Amazon was the most famous, Zappos, many others who made a lot of business and do a lot of business selling online. The biggest winners were the platforms. Amazon themselves pivoted from being a retailer to being a platform. Today, most sales on Amazon are by third-party sellers. They are more of a platform than a retailer in many ways. Booking.com makes a lot more money than the hotels who sell online. Uber makes a lot more money than taxi companies who sell online, et cetera. In the second decade, we then got the domestic B2B going online, many companies like Dell selling online. Some of the biggest winners were the platforms, Magento, Ariba, who got acquired by SAP. Amazon themselves have a small footprint in business to business e-commerce as well. Now, this decade, the 2020s, finally we are seeing global business to business going online.

It's a lot more complicated. It's all about the shipping is the biggest issue, but also customs brokerage and payments and currencies. We're positioning ourselves to be the platform for this third major wave of e-commerce. Okay, what does the product look like? There's a little bit of complexity because there has to be. I like to say that we have two segments. First of all, when you look at our revenue, you'll see just two segments of revenue, platform and solutions. Platform means transactional revenue, where we're matching the buyers and sellers and getting a fee related to the platform. Our platform actually divides into two. For historic reasons, we call one part WebCargo or WebCargo by Freightos. Eventually, we'll call it just Freightos. That brand has a lot of recognition with the freight forwarders, with the airlines.

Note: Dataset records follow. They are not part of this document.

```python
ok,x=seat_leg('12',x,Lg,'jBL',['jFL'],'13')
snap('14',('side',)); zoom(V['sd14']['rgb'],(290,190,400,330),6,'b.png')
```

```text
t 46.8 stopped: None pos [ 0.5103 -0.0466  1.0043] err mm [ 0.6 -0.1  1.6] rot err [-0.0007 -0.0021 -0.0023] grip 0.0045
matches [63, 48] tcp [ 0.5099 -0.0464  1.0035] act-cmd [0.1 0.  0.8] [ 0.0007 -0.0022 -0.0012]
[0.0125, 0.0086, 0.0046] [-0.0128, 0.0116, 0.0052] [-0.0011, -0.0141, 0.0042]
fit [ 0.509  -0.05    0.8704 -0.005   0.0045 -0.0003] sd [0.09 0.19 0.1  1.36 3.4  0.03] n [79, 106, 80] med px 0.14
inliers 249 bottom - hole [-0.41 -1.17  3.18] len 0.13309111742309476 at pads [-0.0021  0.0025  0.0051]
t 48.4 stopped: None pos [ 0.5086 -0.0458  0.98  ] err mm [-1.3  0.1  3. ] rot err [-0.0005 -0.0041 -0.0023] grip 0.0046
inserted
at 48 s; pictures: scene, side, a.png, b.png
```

That connects the airlines and ocean liners to the freight forwarders. I say ocean liners, but most of our volume by far is so far with airlines. The ocean, it took long enough to get the airlines to connect to us digitally, but they did in the last five years very well. We now have most of the big airlines, but the ocean liners are just starting their digital journey, but that will come as well. The second platform, Freightos, connects the freight forwarders to the importers and exporters. That one's a public site. Any importer and exporter can go onto the website and look at it. If you know a little bit about passenger travel, then WebCargo is actually parallel to Sabre or Amadeus. If you're not familiar with those companies, those are big companies, especially Amadeus going back to the 1980s, Sabre even further.

They created the piping and infrastructure for the industry. If you look at, if you're not familiar with Amadeus, but you search through your inbox for Sabre or Amadeus, I bet you'll find that you've got airline tickets if you fly, which were actually in the small print. They were actually issued by the infrastructure of Sabre or Amadeus. You've got Booking.com and Expedia, which I'm sure is familiar to everyone. In our industry, when I started Freightos, we realized as we got going that there is no Sabre or Amadeus. When Expedia started, they plugged into Sabre, I think it was, and they had access to all the airlines. They had the supply online. In our industry, that infrastructure didn't exist.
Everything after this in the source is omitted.